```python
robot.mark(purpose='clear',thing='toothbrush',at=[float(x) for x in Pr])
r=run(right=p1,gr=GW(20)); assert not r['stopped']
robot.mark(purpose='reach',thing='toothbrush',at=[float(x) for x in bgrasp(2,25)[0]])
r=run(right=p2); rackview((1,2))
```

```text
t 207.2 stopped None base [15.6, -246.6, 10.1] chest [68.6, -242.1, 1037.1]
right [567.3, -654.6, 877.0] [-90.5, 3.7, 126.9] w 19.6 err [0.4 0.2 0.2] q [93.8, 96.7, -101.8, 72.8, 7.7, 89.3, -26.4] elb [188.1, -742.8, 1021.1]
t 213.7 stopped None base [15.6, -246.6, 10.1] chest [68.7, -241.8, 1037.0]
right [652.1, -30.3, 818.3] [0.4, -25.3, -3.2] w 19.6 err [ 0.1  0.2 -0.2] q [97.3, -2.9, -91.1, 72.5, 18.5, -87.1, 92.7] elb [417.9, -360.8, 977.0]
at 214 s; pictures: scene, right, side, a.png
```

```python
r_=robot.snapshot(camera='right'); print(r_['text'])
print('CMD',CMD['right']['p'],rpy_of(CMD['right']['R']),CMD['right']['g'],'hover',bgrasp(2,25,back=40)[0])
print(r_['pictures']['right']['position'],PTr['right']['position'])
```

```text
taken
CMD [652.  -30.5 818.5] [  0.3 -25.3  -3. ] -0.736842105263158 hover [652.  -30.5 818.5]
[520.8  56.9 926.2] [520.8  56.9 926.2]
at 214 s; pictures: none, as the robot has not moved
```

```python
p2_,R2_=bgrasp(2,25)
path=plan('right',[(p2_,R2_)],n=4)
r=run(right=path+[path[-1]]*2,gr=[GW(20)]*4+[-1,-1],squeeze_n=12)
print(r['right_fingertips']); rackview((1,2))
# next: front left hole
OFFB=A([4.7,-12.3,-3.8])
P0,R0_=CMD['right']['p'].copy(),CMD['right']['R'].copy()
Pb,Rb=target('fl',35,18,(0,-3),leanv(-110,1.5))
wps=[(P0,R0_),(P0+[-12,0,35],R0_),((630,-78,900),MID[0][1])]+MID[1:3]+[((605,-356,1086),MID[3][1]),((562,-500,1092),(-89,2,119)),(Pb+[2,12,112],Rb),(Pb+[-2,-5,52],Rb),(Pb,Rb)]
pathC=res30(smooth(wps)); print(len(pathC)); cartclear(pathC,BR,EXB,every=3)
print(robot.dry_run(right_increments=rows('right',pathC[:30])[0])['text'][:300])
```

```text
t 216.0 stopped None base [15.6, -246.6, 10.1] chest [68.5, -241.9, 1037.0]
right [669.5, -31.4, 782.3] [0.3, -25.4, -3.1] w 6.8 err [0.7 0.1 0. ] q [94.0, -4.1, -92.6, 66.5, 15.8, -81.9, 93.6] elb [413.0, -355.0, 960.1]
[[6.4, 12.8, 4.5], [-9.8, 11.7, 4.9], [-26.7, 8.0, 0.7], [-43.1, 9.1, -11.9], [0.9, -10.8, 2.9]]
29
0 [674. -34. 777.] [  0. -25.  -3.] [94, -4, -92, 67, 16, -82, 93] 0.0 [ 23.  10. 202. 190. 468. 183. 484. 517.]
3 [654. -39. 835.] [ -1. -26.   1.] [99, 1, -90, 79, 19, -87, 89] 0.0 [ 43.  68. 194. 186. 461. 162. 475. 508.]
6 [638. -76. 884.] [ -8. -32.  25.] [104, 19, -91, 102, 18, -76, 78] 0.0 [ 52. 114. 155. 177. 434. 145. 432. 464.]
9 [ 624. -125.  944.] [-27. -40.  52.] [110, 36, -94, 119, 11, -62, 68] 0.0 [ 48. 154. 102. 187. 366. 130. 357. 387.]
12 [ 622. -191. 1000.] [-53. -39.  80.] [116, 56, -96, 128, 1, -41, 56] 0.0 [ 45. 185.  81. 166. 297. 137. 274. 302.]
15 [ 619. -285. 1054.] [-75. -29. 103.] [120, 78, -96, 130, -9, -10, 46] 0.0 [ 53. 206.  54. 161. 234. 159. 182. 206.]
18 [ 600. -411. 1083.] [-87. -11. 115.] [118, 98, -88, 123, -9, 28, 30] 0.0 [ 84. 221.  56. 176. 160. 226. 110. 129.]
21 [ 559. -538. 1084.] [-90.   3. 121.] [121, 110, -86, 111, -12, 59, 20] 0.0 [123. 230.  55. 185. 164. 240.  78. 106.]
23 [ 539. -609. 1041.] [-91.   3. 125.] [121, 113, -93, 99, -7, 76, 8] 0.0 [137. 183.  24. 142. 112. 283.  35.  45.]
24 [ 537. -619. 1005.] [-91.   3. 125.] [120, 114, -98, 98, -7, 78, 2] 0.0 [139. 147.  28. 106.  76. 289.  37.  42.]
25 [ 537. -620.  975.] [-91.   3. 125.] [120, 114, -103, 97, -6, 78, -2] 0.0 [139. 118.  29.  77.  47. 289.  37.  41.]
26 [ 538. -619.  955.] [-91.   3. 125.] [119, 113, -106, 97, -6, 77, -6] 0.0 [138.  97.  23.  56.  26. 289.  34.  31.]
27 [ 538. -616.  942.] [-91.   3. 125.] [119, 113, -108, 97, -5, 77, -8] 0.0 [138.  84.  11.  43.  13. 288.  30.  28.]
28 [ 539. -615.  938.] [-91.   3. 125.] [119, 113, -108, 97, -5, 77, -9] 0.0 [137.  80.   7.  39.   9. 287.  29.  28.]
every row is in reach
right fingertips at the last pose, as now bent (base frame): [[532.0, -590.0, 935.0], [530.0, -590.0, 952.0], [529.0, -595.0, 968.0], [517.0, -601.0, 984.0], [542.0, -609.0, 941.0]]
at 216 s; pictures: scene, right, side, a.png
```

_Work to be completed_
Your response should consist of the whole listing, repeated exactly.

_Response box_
```python
robot.mark(purpose='clear',thing='toothbrush',at=[float(x) for x in Pr])
r=run(right=p1,gr=GW(20)); assert not r['stopped']
robot.mark(purpose='reach',thing='toothbrush',at=[float(x) for x in bgrasp(2,25)[0]])
r=run(right=p2); rackview((1,2))
```

```text
t 207.2 stopped None base [15.6, -246.6, 10.1] chest [68.6, -242.1, 1037.1]
right [567.3, -654.6, 877.0] [-90.5, 3.7, 126.9] w 19.6 err [0.4 0.2 0.2] q [93.8, 96.7, -101.8, 72.8, 7.7, 89.3, -26.4] elb [188.1, -742.8, 1021.1]
t 213.7 stopped None base [15.6, -246.6, 10.1] chest [68.7, -241.8, 1037.0]
right [652.1, -30.3, 818.3] [0.4, -25.3, -3.2] w 19.6 err [ 0.1  0.2 -0.2] q [97.3, -2.9, -91.1, 72.5, 18.5, -87.1, 92.7] elb [417.9, -360.8, 977.0]
at 214 s; pictures: scene, right, side, a.png
```

```python
r_=robot.snapshot(camera='right'); print(r_['text'])
print('CMD',CMD['right']['p'],rpy_of(CMD['right']['R']),CMD['right']['g'],'hover',bgrasp(2,25,back=40)[0])
print(r_['pictures']['right']['position'],PTr['right']['position'])
```

```text
taken
CMD [652.  -30.5 818.5] [  0.3 -25.3  -3. ] -0.736842105263158 hover [652.  -30.5 818.5]
[520.8  56.9 926.2] [520.8  56.9 926.2]
at 214 s; pictures: none, as the robot has not moved
```

```python
p2_,R2_=bgrasp(2,25)
path=plan('right',[(p2_,R2_)],n=4)
r=run(right=path+[path[-1]]*2,gr=[GW(20)]*4+[-1,-1],squeeze_n=12)
print(r['right_fingertips']); rackview((1,2))
# next: front left hole
OFFB=A([4.7,-12.3,-3.8])
P0,R0_=CMD['right']['p'].copy(),CMD['right']['R'].copy()
Pb,Rb=target('fl',35,18,(0,-3),leanv(-110,1.5))
wps=[(P0,R0_),(P0+[-12,0,35],R0_),((630,-78,900),MID[0][1])]+MID[1:3]+[((605,-356,1086),MID[3][1]),((562,-500,1092),(-89,2,119)),(Pb+[2,12,112],Rb),(Pb+[-2,-5,52],Rb),(Pb,Rb)]
pathC=res30(smooth(wps)); print(len(pathC)); cartclear(pathC,BR,EXB,every=3)
print(robot.dry_run(right_increments=rows('right',pathC[:30])[0])['text'][:300])
```

```text
t 216.0 stopped None base [15.6, -246.6, 10.1] chest [68.5, -241.9, 1037.0]
right [669.5, -31.4, 782.3] [0.3, -25.4, -3.1] w 6.8 err [0.7 0.1 0. ] q [94.0, -4.1, -92.6, 66.5, 15.8, -81.9, 93.6] elb [413.0, -355.0, 960.1]
[[6.4, 12.8, 4.5], [-9.8, 11.7, 4.9], [-26.7, 8.0, 0.7], [-43.1, 9.1, -11.9], [0.9, -10.8, 2.9]]
29
0 [674. -34. 777.] [  0. -25.  -3.] [94, -4, -92, 67, 16, -82, 93] 0.0 [ 23.  10. 202. 190. 468. 183. 484. 517.]
3 [654. -39. 835.] [ -1. -26.   1.] [99, 1, -90, 79, 19, -87, 89] 0.0 [ 43.  68. 194. 186. 461. 162. 475. 508.]
6 [638. -76. 884.] [ -8. -32.  25.] [104, 19, -91, 102, 18, -76, 78] 0.0 [ 52. 114. 155. 177. 434. 145. 432. 464.]
9 [ 624. -125.  944.] [-27. -40.  52.] [110, 36, -94, 119, 11, -62, 68] 0.0 [ 48. 154. 102. 187. 366. 130. 357. 387.]
12 [ 622. -191. 1000.] [-53. -39.  80.] [116, 56, -96, 128, 1, -41, 56] 0.0 [ 45. 185.  81. 166. 297. 137. 274. 302.]
15 [ 619. -285. 1054.] [-75. -29. 103.] [120, 78, -96, 130, -9, -10, 46] 0.0 [ 53. 206.  54. 161. 234. 159. 182. 206.]
18 [ 600. -411. 1083.] [-87. -11. 115.] [118, 98, -88, 123, -9, 28, 30] 0.0 [ 84. 221.  56. 176. 160. 226. 110. 129.]
21 [ 559. -538. 1084.] [-90.   3. 121.] [121, 110, -86, 111, -12, 59, 20] 0.0 [123. 230.  55. 185. 164. 240.  78. 106.]
23 [ 539. -609. 1041.] [-91.   3. 125.] [121, 113, -93, 99, -7, 76, 8] 0.0 [137. 183.  24. 142. 112. 283.  35.  45.]
24 [ 537. -619. 1005.] [-91.   3. 125.] [120, 114, -98, 98, -7, 78, 2] 0.0 [139. 147.  28. 106.  76. 289.  37.  42.]
25 [ 537. -620.  975.] [-91.   3. 125.] [120, 114, -103, 97, -6, 78, -2] 0.0 [139. 118.  29.  77.  47. 289.  37.  41.]
26 [ 538. -619.  955.] [-91.   3. 125.] [119, 113, -106, 97, -6, 77, -6] 0.0 [138.  97.  23.  56.  26. 289.  34.  31.]
27 [ 538. -616.  942.] [-91.   3. 125.] [119, 113, -108, 97, -5, 77, -8] 0.0 [138.  84.  11.  43.  13. 288.  30.  28.]
28 [ 539. -615.  938.] [-91.   3. 125.] [119, 113, -108, 97, -5, 77, -9] 0.0 [137.  80.   7.  39.   9. 287.  29.  28.]
every row is in reach
right fingertips at the last pose, as now bent (base frame): [[532.0, -590.0, 935.0], [530.0, -590.0, 952.0], [529.0, -595.0, 968.0], [517.0, -601.0, 984.0], [542.0, -609.0, 941.0]]
at 216 s; pictures: scene, right, side, a.png
```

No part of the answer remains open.